Skip site navigation (1)Skip section navigation (2)
Date:      Thu, 13 Jan 2011 18:22:18 -0600 (CST)
From:      Robert Bonomi <bonomi@mail.r-bonomi.com>
To:        freebsd-questions@freebsd.org, freebsd@edvax.de
Subject:   Re: awk question: replacing "%d%s" by "%d %s"
Message-ID:  <201101140022.p0E0MIW8029158@mail.r-bonomi.com>
In-Reply-To: <20110113062819.4ecb89d9.freebsd@edvax.de>

next in thread | previous in thread | raw e-mail | index | archive | help

> Date: Thu, 13 Jan 2011 06:28:19 +0100
> From: Polytropon <freebsd@edvax.de>
> Subject: awk question: replacing "%d%s" by "%d %s"
>
> I'm aware that this is not an awk question list, but I'm confident there 
> are many awk gurus here who can surely help me with such a stupid 
> problem.

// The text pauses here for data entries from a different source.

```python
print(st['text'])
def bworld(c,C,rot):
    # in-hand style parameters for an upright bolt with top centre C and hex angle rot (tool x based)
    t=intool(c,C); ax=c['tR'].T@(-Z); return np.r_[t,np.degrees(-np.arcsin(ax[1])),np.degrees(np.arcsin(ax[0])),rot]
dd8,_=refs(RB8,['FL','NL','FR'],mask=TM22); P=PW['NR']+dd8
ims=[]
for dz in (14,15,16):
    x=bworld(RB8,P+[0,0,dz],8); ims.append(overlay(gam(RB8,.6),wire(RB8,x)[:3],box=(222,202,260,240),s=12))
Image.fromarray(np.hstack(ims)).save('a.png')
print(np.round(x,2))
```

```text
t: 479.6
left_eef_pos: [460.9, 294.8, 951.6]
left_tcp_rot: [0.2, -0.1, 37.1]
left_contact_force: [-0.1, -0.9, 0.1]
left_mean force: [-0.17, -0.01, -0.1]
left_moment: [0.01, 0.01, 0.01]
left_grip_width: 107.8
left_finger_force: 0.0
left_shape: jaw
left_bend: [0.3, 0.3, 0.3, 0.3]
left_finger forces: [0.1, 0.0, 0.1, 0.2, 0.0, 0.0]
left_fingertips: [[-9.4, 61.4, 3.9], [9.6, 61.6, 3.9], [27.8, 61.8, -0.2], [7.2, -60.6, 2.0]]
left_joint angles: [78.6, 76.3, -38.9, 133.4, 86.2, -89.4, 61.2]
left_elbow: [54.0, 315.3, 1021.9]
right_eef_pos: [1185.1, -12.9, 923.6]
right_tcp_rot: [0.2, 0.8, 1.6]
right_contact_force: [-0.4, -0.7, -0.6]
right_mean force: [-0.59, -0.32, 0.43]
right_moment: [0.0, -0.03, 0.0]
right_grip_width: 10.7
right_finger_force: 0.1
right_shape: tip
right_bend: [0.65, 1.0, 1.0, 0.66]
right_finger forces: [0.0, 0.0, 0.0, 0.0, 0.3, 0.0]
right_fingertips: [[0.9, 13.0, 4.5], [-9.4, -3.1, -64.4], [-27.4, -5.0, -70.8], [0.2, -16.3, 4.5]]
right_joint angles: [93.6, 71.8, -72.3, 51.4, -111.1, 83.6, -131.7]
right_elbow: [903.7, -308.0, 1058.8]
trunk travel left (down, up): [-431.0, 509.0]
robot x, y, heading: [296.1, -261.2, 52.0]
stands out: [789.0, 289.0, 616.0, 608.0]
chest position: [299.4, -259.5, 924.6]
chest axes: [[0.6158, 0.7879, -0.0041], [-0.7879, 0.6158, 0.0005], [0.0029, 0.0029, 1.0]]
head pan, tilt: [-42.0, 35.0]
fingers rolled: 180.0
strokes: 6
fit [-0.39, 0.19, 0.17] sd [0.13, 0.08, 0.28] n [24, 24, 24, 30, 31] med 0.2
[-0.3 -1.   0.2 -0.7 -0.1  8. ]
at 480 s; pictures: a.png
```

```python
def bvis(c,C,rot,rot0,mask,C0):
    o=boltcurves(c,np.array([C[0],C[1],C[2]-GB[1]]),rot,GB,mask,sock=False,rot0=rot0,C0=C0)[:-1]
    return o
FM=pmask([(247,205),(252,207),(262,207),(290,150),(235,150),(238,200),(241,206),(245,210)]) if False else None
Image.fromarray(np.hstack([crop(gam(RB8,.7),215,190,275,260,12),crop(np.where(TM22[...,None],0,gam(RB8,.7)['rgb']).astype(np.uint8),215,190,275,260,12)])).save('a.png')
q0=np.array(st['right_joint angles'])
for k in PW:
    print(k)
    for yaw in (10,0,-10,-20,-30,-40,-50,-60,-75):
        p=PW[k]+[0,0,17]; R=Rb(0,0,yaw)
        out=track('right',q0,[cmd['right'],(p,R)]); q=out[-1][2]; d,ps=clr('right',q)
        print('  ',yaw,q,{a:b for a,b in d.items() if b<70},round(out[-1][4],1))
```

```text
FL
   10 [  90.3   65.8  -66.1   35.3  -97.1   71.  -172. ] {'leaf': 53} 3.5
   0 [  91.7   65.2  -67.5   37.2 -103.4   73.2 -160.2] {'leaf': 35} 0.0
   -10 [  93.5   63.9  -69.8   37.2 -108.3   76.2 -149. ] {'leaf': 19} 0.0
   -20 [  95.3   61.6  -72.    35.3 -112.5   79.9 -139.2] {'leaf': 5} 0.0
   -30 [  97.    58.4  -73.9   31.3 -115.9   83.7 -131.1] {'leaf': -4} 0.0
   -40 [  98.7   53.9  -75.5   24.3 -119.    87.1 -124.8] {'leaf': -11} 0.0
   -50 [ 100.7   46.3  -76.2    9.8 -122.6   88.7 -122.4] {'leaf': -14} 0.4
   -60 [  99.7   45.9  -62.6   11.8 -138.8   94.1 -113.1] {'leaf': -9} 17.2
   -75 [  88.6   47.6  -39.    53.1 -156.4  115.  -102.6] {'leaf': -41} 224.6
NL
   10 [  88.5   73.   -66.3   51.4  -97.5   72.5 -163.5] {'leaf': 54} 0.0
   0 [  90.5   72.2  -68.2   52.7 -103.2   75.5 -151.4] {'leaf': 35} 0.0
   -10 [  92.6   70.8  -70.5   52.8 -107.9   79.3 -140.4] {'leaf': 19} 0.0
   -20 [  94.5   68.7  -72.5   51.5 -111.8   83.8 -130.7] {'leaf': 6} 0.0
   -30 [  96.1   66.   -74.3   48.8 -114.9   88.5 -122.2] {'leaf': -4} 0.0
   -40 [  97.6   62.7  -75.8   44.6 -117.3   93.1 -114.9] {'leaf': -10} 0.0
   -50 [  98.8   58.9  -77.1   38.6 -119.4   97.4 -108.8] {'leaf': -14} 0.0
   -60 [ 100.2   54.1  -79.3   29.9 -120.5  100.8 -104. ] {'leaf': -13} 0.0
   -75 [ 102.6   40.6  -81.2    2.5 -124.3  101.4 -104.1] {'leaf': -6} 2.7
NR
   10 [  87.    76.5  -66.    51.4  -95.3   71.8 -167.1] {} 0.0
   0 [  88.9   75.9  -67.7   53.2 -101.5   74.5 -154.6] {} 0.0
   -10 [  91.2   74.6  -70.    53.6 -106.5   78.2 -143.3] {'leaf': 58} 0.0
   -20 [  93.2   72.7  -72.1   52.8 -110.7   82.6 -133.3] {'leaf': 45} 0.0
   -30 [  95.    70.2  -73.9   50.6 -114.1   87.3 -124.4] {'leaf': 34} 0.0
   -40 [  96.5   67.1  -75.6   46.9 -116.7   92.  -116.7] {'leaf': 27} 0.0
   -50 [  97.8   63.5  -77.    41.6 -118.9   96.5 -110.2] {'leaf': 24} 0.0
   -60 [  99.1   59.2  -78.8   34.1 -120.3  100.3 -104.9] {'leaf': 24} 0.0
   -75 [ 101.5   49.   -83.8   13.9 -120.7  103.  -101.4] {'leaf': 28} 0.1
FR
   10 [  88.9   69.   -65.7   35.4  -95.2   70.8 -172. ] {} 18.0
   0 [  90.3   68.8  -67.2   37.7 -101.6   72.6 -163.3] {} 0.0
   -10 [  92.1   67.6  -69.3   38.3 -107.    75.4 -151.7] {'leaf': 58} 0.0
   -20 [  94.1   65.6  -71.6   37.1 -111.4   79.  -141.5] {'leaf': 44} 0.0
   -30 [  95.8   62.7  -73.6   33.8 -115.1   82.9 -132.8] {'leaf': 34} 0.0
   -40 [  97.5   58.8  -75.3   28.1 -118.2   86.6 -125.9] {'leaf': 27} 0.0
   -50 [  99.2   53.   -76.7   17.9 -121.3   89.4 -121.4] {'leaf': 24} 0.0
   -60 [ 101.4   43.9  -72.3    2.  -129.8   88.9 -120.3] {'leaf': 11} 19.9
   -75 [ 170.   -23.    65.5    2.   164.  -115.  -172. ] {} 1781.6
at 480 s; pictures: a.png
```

I also know that I get more and more stupid myself for NOT being 
> able to solve this, even after... some nearly infinite time. :-)
>
> I have strings of the form either "<number(s)>" or
> "<number(s)><letter>". I catch them with
>
>  if(match(nr, "[a-z]"))
>   ...
>
> where "nr" is the name of the string. What I need is a simple space 
> between <number(s)> and <letter>, so for example "12a" would get "12 a", 
> "6d" would get "6 d", and "58" would stay unchanged. I've tried with 
> split(), with array manipulation and could produce 10 lines of code that 
> didn't work as intended
> (it produced "1122aa", "66dd" and "5588" according
> to the examples above).

> Obviously, sub(nr, "[a-z]", " [a-z]"); is nonsense.
>

True.  But 
     sub(nr,"[a-z]"," &");

does the trick.  (tested on Freebsd 7.2)

Explamation: "&" is a  'replacement side' magic incantation to the regex 
library that means 'that which was matched by the pattern regex'.